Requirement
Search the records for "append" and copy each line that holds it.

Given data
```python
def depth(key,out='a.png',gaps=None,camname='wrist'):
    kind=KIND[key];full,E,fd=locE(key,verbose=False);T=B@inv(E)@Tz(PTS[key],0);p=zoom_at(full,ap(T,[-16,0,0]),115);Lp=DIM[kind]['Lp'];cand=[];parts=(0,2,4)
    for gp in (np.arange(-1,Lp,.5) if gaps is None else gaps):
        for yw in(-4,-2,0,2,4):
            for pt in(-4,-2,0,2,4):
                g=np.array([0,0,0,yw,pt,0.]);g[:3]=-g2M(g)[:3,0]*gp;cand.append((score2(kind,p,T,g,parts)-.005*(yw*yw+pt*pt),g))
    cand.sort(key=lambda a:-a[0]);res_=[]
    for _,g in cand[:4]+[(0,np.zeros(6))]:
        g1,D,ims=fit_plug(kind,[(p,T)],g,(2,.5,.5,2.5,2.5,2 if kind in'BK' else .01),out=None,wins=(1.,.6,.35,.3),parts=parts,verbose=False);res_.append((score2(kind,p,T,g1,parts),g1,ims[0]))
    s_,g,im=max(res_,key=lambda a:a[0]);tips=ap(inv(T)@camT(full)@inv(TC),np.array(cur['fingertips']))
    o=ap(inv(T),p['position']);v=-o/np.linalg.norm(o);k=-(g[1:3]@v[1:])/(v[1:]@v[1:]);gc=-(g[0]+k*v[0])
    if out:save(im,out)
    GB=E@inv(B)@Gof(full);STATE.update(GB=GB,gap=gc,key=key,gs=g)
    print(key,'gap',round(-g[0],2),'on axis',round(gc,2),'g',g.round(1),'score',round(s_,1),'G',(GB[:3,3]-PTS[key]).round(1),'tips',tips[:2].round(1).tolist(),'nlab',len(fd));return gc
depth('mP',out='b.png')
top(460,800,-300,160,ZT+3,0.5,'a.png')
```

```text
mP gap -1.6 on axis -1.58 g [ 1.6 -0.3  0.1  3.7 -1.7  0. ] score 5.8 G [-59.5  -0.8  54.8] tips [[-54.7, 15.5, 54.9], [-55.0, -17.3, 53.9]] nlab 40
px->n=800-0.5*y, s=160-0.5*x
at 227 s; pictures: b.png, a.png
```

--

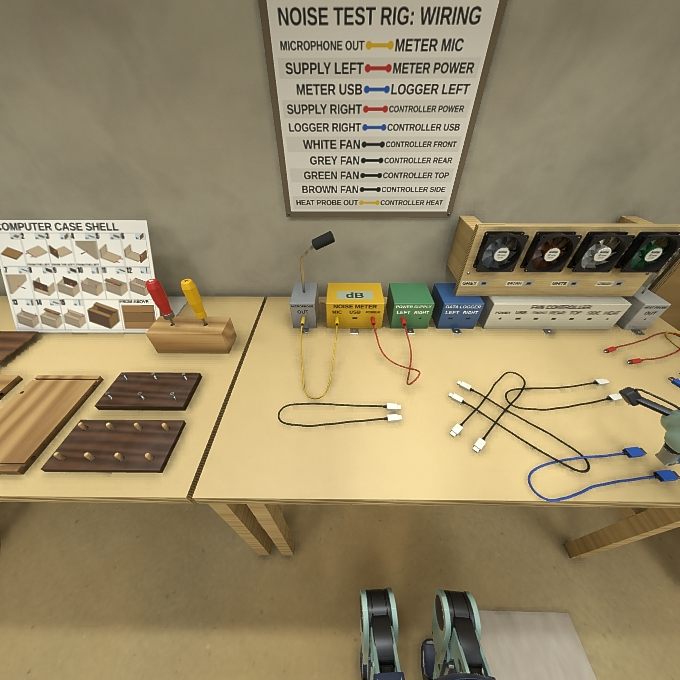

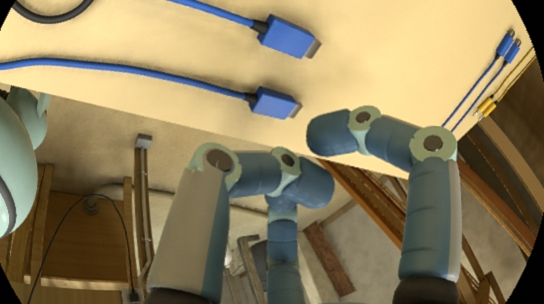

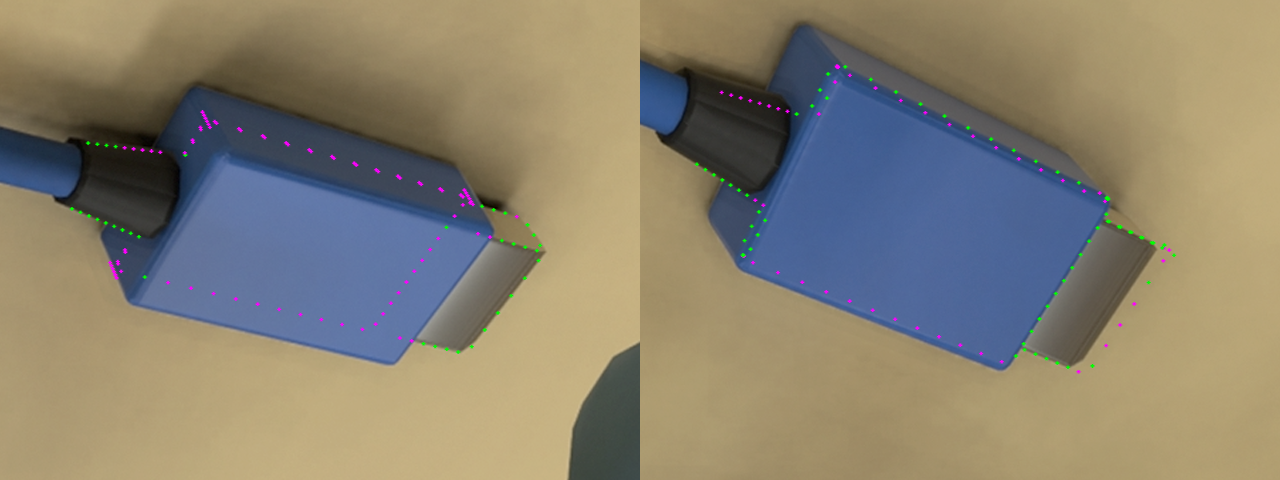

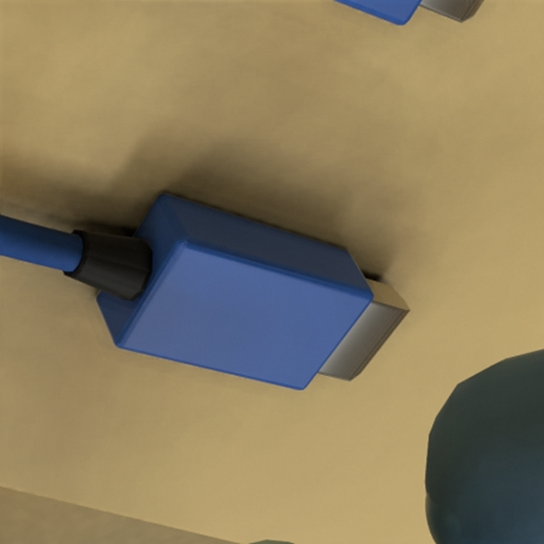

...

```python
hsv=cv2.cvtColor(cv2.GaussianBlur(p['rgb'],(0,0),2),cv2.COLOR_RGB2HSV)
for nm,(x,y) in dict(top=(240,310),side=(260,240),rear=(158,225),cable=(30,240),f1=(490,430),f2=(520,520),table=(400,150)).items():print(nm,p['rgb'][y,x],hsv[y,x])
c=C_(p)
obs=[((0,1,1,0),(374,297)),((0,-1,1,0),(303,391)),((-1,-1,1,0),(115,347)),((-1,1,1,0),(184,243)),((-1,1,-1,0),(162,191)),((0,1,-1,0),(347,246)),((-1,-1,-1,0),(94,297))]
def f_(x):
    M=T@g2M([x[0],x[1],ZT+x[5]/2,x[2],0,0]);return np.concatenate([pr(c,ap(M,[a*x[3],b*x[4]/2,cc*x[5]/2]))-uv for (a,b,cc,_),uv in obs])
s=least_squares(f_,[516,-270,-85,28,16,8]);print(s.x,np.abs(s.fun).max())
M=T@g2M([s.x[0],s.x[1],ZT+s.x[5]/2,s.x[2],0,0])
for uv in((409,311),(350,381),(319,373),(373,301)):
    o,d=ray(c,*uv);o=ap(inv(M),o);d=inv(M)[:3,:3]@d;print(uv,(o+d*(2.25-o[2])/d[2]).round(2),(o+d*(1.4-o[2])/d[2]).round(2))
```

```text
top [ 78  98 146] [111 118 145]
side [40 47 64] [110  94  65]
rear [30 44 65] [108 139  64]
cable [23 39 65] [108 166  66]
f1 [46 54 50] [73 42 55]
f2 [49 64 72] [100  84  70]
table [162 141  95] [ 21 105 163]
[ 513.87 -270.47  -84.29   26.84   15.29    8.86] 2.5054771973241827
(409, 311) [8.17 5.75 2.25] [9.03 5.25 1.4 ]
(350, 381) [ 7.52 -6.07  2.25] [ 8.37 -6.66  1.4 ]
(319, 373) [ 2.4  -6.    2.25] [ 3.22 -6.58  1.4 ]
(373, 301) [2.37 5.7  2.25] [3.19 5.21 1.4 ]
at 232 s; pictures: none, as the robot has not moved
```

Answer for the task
                g=np.array([0,0,0,yw,pt,0.]);g[:3]=-g2M(g)[:3,0]*gp;cand.append((score2(kind,p,T,g,parts)-.005*(yw*yw+pt*pt),g))
        g1,D,ims=fit_plug(kind,[(p,T)],g,(2,.5,.5,2.5,2.5,2 if kind in'BK' else .01),out=None,wins=(1.,.6,.35,.3),parts=parts,verbose=False);res_.append((score2(kind,p,T,g1,parts),g1,ims[0]))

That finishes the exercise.